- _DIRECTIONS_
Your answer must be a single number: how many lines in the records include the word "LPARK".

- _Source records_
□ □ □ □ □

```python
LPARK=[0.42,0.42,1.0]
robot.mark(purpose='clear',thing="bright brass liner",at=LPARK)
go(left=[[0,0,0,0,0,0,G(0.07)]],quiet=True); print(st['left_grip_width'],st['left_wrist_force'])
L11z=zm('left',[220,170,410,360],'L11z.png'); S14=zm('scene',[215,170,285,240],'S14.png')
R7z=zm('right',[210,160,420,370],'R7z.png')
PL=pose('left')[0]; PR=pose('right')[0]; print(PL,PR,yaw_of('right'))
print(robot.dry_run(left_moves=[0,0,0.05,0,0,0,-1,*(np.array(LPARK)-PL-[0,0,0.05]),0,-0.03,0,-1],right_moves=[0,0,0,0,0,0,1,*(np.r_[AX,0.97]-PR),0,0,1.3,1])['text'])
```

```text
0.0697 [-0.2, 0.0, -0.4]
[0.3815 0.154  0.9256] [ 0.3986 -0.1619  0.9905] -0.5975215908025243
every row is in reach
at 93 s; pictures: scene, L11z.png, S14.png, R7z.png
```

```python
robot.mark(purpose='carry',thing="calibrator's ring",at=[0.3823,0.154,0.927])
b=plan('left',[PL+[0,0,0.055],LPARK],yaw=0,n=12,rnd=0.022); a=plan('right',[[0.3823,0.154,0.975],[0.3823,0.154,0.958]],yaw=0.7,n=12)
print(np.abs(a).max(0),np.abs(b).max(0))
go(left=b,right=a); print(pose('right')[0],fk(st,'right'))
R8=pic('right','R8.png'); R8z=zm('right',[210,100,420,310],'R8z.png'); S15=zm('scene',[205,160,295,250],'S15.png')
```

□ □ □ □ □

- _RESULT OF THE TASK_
4